Rétablir cette possibilité de médiation est alors le moyen de stimuler
et de faire évoluer les capacités d'apprentissage.
Selon Reuven Feuerstein, «toute personne est capable de changement, quels que soient son âge, son handicap et la gravité de ce handicap. Les enfants différents ont simplement besoin d'un surcroît d'attention et d'investissement personnel.»
Mais pour qu'un changement se produise, il faut qu'il y
ait médiation humaine. C'est là le deuxième pilier de la pensée du professeur
Feuerstein. Le médiateur est la personne
qui s'interpose entre l'enfant et le monde, qui interprète pour l'enfant ses expériences, qui réordonne, organise,
regroupe, structure les stimuli auxquels l'enfant est exposé, en les orientant
vers un objectif donné. Et c'est cette
médiation qui crée chez l'enfant la disposition à apprendre.
Les critères de
la médiation
Au fil des années,
Reuven Feuerstein et son équipe élaborent les modalités de cette
médiation. Ils définissent trois
critères importants : l'intentionnalité, la transcendance et le sens. La médiation doit d'abord être animée par
l'intention : si, par exemple, j'apprends à un enfant certains mots, ce
peut être dans l'intention de le rendre capable de construire d'autres mots. Cette intention doit toujours rester présente
dans l'esprit du médiateur. La
transcendance, elle, est la volonté de dépasser les besoins immédiats de
l'enfant pour en créer de nouveaux : je peux apprendre à un enfant à
utiliser des couverts pour manger ... niais si, en même temps, je lui apprends
à se laver les mains avant le repas, j'élargis le champ du besoin immédiat à
des comportements qui deviendront des besoins secondaires.

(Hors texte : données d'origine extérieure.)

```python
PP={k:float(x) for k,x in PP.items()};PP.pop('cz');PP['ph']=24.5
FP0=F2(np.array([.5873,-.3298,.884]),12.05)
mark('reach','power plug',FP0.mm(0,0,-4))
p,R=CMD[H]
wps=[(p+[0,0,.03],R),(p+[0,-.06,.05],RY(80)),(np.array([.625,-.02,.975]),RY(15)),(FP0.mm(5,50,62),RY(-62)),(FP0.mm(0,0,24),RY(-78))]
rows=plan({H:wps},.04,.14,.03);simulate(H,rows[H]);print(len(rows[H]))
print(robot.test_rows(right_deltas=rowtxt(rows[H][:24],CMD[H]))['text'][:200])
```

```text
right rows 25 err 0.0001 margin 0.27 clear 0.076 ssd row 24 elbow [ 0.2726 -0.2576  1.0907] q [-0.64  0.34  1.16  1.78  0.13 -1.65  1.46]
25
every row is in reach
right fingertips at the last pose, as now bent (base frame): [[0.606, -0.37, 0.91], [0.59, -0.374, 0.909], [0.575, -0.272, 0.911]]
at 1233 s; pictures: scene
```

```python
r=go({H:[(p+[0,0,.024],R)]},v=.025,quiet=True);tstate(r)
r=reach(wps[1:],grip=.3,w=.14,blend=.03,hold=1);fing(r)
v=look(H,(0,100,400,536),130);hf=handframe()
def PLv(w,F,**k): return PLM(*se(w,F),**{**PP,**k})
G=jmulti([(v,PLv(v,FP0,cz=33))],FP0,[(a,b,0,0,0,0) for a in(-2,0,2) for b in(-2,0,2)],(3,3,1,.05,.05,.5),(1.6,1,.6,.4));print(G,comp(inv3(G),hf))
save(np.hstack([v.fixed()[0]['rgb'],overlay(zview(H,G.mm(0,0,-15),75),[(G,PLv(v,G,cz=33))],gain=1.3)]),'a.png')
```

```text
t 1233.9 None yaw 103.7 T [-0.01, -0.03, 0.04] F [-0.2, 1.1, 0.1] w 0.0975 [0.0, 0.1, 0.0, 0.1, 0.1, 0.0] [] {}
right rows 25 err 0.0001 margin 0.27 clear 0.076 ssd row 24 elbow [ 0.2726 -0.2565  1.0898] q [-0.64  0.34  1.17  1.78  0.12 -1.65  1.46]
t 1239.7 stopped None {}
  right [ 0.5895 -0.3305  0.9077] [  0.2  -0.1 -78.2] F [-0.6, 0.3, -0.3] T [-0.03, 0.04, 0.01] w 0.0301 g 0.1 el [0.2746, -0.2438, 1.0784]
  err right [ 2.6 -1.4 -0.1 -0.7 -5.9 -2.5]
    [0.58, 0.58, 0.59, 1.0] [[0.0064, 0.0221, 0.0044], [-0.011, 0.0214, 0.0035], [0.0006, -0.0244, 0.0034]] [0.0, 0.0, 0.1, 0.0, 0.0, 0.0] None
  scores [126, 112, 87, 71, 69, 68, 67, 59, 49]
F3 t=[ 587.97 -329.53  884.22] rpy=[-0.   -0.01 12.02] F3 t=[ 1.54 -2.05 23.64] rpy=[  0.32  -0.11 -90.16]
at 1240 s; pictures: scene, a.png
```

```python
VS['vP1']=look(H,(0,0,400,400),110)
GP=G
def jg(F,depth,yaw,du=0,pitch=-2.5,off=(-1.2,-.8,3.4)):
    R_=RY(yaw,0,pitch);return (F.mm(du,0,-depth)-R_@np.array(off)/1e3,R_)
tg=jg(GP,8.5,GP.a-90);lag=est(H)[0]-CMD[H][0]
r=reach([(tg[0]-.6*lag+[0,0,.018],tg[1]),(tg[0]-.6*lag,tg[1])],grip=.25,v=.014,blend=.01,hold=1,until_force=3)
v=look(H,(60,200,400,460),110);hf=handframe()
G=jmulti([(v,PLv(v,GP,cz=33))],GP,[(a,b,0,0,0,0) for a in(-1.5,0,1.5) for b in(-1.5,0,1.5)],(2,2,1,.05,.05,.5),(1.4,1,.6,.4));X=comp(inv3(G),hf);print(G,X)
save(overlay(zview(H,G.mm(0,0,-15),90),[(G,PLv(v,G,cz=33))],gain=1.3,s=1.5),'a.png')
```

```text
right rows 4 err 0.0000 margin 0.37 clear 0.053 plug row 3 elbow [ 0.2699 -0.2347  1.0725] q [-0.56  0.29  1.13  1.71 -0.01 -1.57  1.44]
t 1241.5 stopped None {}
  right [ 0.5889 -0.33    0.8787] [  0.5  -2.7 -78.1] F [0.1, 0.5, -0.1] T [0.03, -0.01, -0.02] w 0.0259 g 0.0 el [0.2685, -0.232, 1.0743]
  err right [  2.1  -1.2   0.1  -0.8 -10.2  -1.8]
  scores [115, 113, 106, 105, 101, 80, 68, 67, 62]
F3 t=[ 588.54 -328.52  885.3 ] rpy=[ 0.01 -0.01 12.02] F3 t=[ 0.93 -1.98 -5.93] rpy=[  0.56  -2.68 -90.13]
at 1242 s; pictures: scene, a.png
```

Et enfin, l'enfant doit comprendre le sens
des actions du médiateur, quels buts il poursuit et pourquoi. C'est la médiation de la signification.
Trouver le
passage pour la médiation
Selon la théorie
du professeur Feuerstein, c'est la rareté ou le manque de médiation humaine qui
sont à l'origine d'un développement intellectuel insuffisant. C'est une approche totalement nouvelle.
«L'attitude traditionnelle est de dire: un enfant trisomique est retardé parce
qu'il a trois chromosomes au lieu de deux, explique Rafi Feuerstein, fils de
Reuven Feuerstein et vice directeur de l'institut. Nous, nous disons: sa trisomie crée une
situation qui bloque le passage de la médiation - d'où son retard. Notre rôle est de trouver les interstices
dans la muraille et d'y faire pénétrer la médiation, qui entraînera le
changement.
Cette théorie du
changement et de l'apprentissage par médiation a donné naissance à deux
applications pratiques: la méthode d'évaluation dynamique du potentiel
d'apprentissage et le programme d'enrichissement instrumental (PEI). Des outils pédagogiques qui, à travers la
médiation, s'appuient sur une attitude commune : valoriser l'enfant au
maximum en évitant toujours de le mettre en échec.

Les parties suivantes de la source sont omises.